Apesar de se muito se dirigir à imagem de Dr. King para se falar de direitos civis e luta por justiça social nos EUA, essa luta foi e é coletiva. Dorothy Cotton, confidente do Rev. Dr. Martin Luther King Jr. e a única mulher em seu círculo íntimo de assessores, Ella Baker, ativista contra o encarceramento em massa; e Jo Ann Robinson, ativista e crítica do tratamento dado aos afro-estadunidenses no transporte público, foram algumas das muitas mulheres e líderes negras dos direitos civis que lutaram por uma mudança sistêmica. Coretta Scott King, esposa de Dr. Martin Luther King Jr foi uma das grandes influências de seu trabalho, e é uma importante ativista líder de diferentes movimentos e protestos na luta por justiça econômica e social.

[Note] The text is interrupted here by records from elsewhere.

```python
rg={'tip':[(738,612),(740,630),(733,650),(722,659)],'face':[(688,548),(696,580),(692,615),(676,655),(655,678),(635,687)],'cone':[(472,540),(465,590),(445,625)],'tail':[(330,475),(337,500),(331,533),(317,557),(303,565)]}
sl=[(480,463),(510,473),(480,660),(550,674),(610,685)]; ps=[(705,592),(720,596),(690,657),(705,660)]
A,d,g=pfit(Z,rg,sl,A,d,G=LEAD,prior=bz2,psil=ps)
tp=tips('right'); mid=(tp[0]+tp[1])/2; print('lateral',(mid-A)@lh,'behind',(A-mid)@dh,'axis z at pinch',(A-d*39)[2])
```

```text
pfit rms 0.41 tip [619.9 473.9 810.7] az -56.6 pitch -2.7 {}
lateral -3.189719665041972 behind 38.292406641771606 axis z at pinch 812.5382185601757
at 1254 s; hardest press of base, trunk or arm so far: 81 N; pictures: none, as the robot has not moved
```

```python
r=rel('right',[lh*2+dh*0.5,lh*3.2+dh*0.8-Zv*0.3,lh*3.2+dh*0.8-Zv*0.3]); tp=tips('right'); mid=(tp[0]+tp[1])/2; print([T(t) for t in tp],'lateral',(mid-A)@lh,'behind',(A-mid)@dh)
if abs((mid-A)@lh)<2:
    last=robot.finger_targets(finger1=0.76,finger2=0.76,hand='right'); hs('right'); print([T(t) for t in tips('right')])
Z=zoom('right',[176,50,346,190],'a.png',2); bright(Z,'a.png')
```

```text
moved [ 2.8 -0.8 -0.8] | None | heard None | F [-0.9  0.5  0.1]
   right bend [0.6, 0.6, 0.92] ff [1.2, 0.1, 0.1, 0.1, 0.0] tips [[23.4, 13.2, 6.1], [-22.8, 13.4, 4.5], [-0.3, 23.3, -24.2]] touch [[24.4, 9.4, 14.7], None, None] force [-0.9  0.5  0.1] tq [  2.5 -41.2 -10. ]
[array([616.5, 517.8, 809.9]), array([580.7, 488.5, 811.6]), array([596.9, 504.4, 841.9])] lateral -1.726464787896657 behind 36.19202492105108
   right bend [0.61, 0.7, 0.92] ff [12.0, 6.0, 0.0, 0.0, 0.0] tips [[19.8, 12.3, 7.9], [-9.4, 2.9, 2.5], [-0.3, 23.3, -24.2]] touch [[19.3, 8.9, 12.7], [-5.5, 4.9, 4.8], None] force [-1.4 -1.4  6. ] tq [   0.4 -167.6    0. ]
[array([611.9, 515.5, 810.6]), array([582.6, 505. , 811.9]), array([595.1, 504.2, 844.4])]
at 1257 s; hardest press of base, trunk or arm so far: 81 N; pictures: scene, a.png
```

Dorothy Cotton – Arquivo fotográfico de Bob Fitch, © Bibliotecas da Universidade de Stanford

No ano em que foi assassinado, em 1968, Dr. Rev. King fez diversos pronunciamentos sobre o direito dos trabalhadores, supremacia branca, a Guerra do Vietnã e o imperialismo dos EUA. Em seus últimos dias, ele e outros líderes dos direitos civis embarcaram na Campanha dos Pobres, em Memphis, Tennessee, em uma coalizão para exigir financiamento federal para pleno emprego, uma renda anual garantida, diminuição da pobreza e garantia de habitação para os pobres. Para Dr. King, aquela era “a oportunidade da América para ajudar a preencher o abismo entre os que têm e os que não têm. A questão é se a América o fará. Não há nada de novo sobre a pobreza. A novidade é que agora temos as técnicas e os recursos para erradicar a pobreza. A verdadeira questão é se temos vontade”.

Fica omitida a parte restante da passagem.